Welcome. I've noticed your "Prisoner bicycle" avatar around the message board, and your input always seems good. Hope you stick around and post more.

Anyway, I've got some questions for you all. As the title of this thread suggests, I am an INFP. My girlfriend is an ENFJ. Although we get on really well, there are inevitable problems from time-to-time. Could any ENFJ ladies - or other suitably knowledgeable folk - give me some advice?

I don't have any particular experience with ENFJs. I'll just give typical married-guy advice, based on where I see some obvious holes in your exposition or easy fixes for a given problem.

I am forgetful. She can tell me something three or four times and I won't remember. This is because, to me, it's unimportant. For example, she'll often tell me that she's going out with her friends on a certain day of the week; I inevitably forget and call her to see where she is on that day. She gets annoyed, somewhat justifaiably, since she is telling me the same thing over and over and yet I still forget. However, she can't understand that I don't mind if she goes out; if I ring her all she has to say is "I'm out this evening". I won't mind. I have other things to do!
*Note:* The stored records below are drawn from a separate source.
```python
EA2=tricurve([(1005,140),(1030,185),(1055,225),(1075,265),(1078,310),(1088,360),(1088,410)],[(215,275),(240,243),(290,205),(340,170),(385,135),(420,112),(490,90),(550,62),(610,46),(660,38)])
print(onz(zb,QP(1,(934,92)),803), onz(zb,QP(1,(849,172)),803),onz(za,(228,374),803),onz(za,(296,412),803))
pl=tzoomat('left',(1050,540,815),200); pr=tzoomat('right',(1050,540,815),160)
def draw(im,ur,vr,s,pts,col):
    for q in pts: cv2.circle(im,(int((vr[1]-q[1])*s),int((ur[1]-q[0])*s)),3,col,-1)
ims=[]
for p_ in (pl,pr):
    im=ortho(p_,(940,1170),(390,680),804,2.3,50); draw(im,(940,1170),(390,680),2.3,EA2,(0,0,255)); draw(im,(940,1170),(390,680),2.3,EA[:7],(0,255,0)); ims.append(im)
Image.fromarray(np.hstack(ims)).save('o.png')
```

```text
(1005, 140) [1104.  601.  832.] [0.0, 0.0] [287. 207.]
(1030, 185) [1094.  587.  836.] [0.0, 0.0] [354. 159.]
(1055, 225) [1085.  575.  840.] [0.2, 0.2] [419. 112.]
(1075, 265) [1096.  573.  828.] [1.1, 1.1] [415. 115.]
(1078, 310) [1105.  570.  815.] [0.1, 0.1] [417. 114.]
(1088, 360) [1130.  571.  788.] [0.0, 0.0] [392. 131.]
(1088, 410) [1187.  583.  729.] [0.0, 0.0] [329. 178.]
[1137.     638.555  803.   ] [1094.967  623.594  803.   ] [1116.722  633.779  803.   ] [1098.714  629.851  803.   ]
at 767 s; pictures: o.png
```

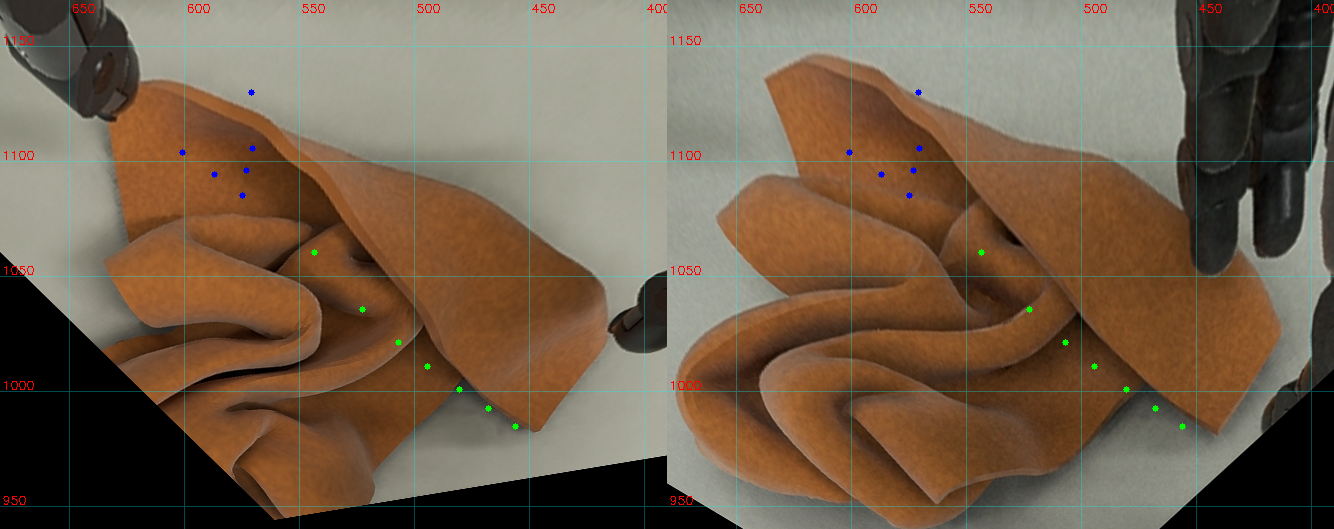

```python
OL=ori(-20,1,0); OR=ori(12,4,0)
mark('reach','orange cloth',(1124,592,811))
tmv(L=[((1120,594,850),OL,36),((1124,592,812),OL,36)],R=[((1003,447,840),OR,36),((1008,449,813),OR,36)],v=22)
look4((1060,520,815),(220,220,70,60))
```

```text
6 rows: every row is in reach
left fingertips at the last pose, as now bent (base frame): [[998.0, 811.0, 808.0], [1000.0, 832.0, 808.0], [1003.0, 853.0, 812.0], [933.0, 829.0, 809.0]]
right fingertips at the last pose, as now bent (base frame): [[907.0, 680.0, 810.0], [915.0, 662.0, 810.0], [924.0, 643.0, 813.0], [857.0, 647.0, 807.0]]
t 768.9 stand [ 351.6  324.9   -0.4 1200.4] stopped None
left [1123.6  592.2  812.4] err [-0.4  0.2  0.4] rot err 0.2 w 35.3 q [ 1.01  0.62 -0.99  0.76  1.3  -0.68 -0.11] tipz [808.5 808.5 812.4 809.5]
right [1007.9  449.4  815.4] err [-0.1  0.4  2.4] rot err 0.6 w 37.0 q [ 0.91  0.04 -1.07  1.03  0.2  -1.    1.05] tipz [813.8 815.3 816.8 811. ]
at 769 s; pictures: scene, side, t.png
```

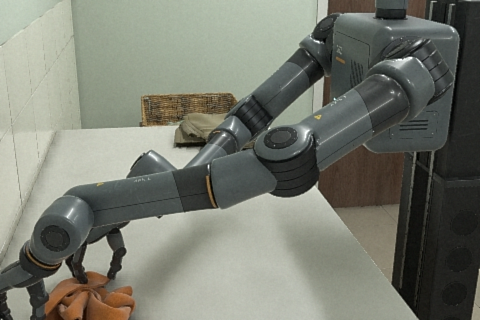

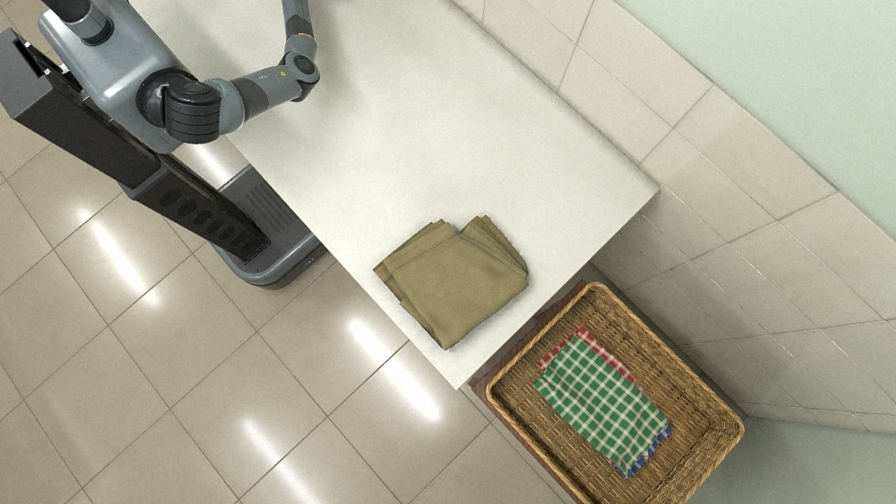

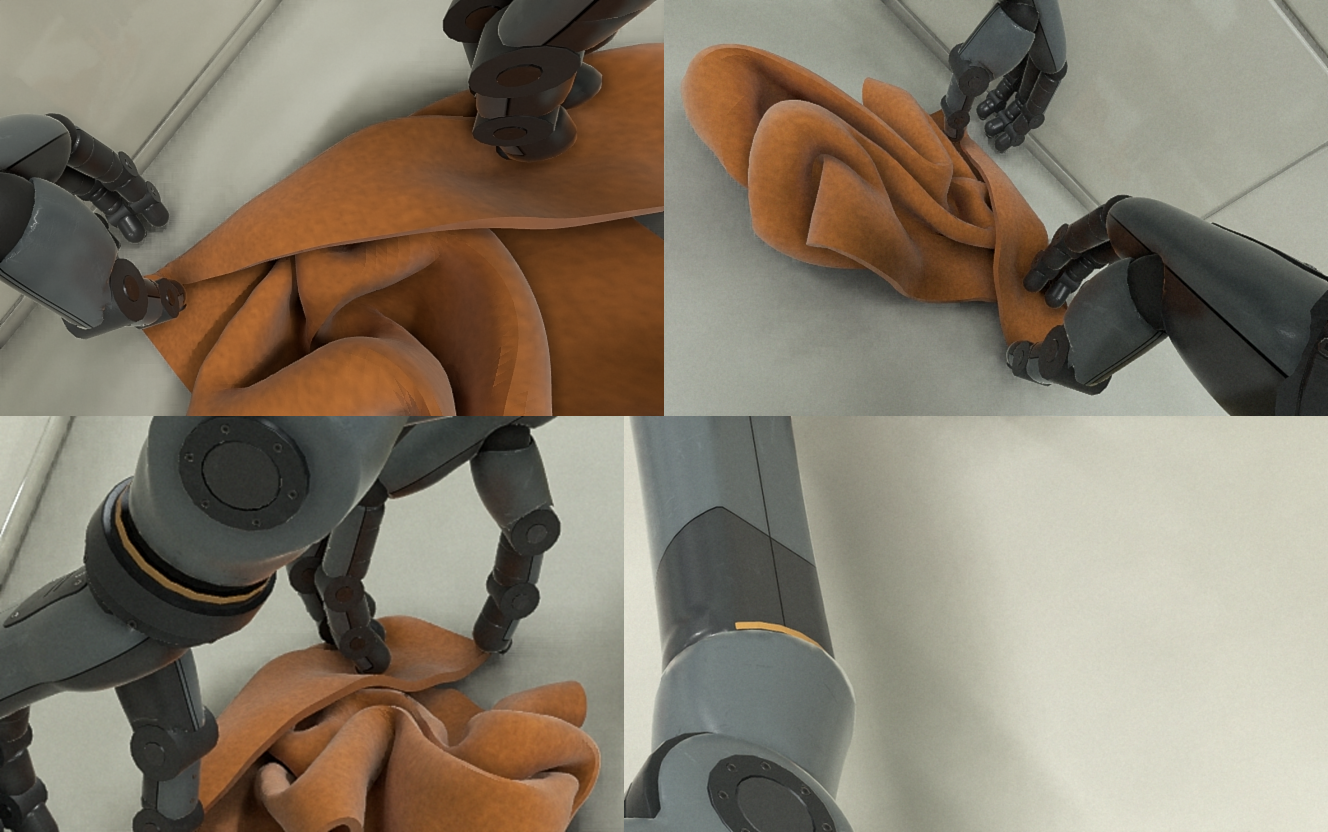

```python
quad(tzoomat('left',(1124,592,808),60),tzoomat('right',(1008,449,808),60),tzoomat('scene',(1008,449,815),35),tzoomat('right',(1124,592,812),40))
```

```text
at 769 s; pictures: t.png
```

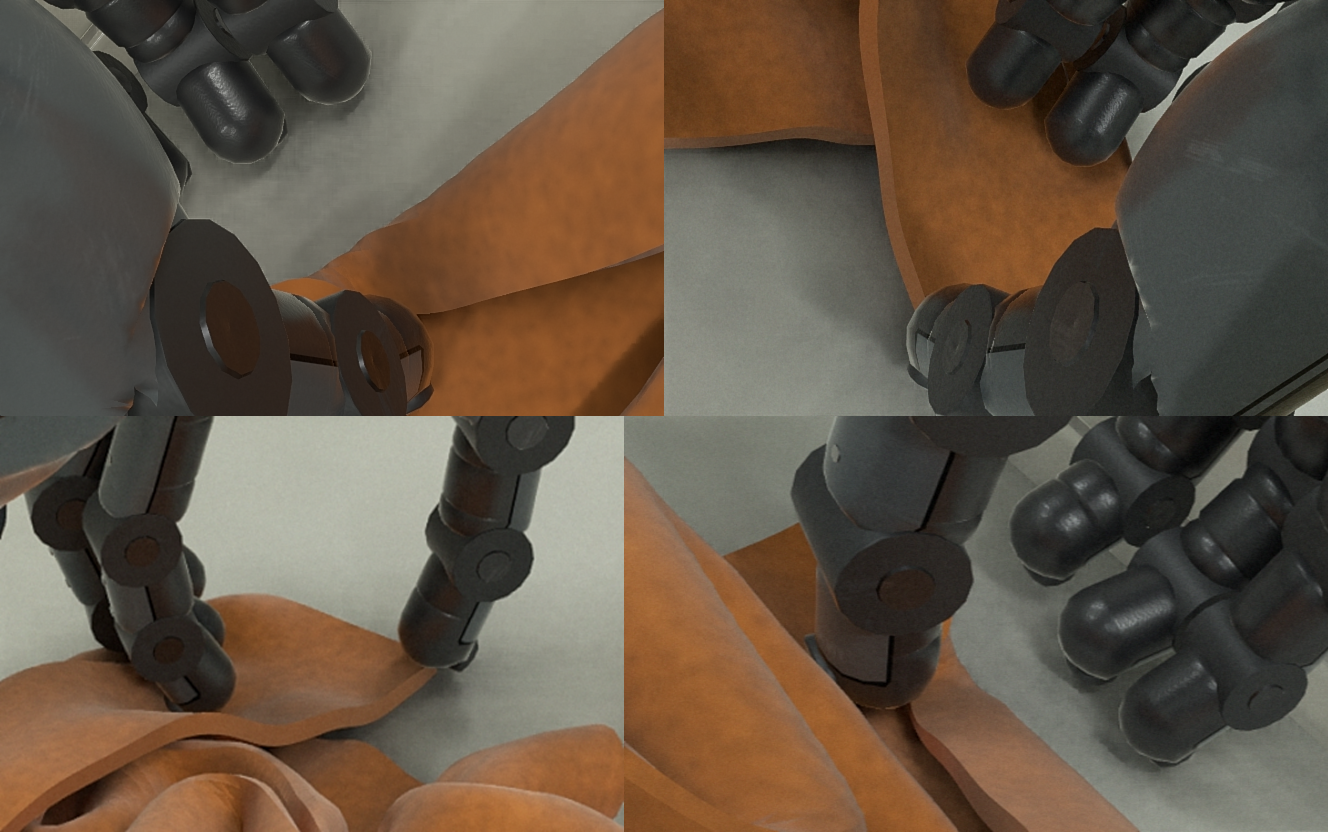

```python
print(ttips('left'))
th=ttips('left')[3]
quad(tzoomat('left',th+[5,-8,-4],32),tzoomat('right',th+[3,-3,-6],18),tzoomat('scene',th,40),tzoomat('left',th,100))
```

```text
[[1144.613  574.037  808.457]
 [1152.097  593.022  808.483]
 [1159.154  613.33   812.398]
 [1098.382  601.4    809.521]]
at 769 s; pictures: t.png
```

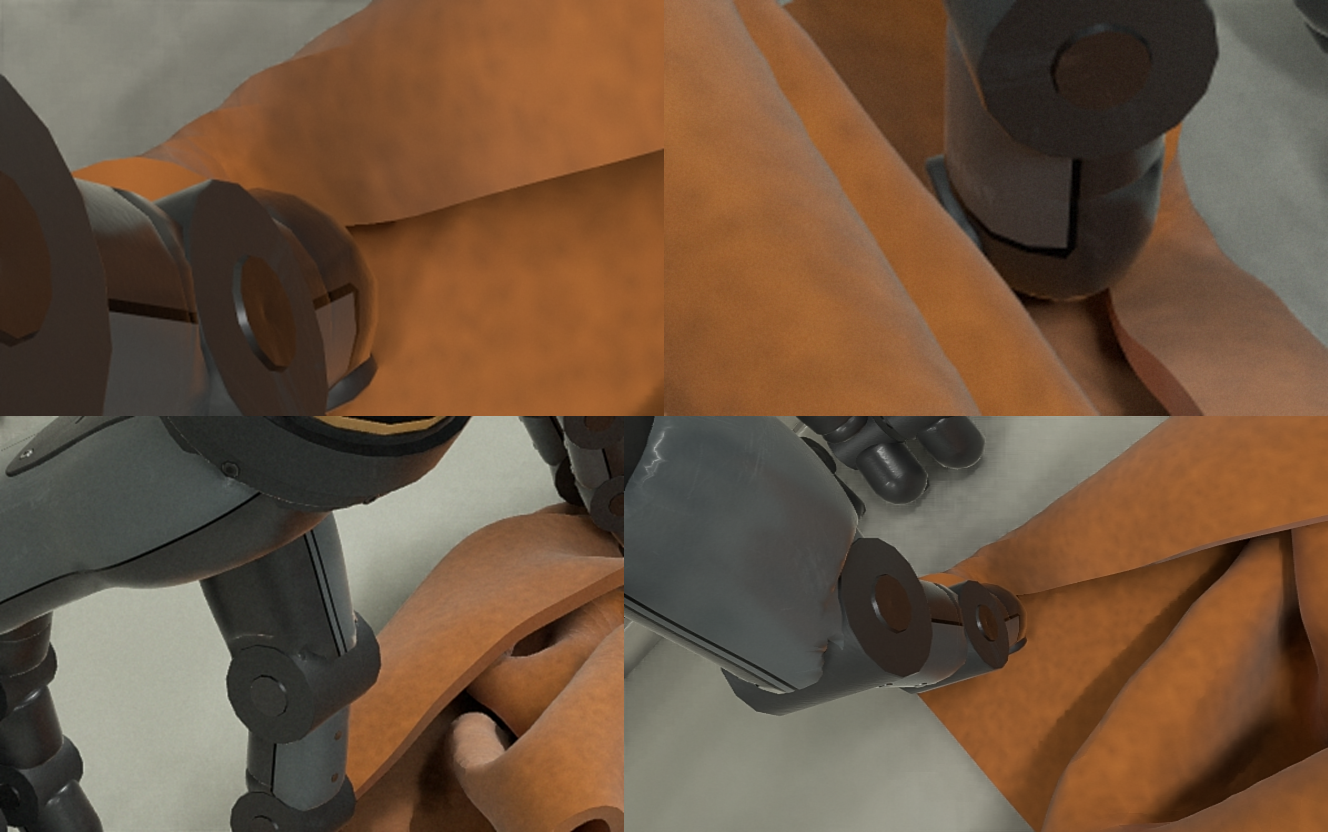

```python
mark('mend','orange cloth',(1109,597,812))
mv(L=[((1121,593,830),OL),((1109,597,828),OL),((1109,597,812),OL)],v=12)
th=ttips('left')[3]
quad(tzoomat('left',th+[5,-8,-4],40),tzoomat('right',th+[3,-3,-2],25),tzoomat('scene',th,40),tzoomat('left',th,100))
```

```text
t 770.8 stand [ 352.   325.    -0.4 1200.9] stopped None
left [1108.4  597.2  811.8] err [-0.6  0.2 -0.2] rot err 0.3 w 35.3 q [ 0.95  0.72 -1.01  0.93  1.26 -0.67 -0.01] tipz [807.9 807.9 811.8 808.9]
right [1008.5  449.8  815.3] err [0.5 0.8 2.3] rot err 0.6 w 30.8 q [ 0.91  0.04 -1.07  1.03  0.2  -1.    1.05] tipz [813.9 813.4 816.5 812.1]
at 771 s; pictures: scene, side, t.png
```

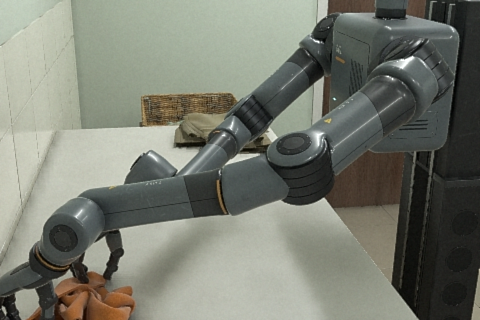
How do I best negotiate this? I honestly cannot make myself remember what she tells me because it's so inconsequential that it doesn't even register to me.

Pretty much what the others have said. Women aren't going to like you blowing off dates of which they've repeatedly reminded you. It reeks of your showing disrespect or low regard, whether you deliberately mean it that way or not.

My wife and I have various calendar systems to organize our lives. But the most important calendar for me is a big glossy paper calendar hung on the wall in the living room, where we'll both see it a couple times a day at least. On that calendar I note only the most important items, the ones that absolutely must be remembered. I note the items in big pen scrawls that can be seen across the room. In particular, I note there any items that my wife wants me to remember. That performs two important functions: 1) It tells my wife that her dates are important to me, because they get included on the most important calendar in the house; and 2) it ensures that I actually do in fact remember the dates in question. :)

So here's an easy fix for you: Set up a calendar system in such an obvious and in-your-face way that you're assured of actually utilizing it: recording and seeing and remembering the dates that your girlfriend gives you. And then either record her dates or ask her to record them as they come up. Just the simple act of setting up the calendar and recording dates on it will help bring peace to the house by showing that you esteem her appointments enough to give them a place of honor in the house and keep them in front of you on a regular basis: It will address the "respect" issue.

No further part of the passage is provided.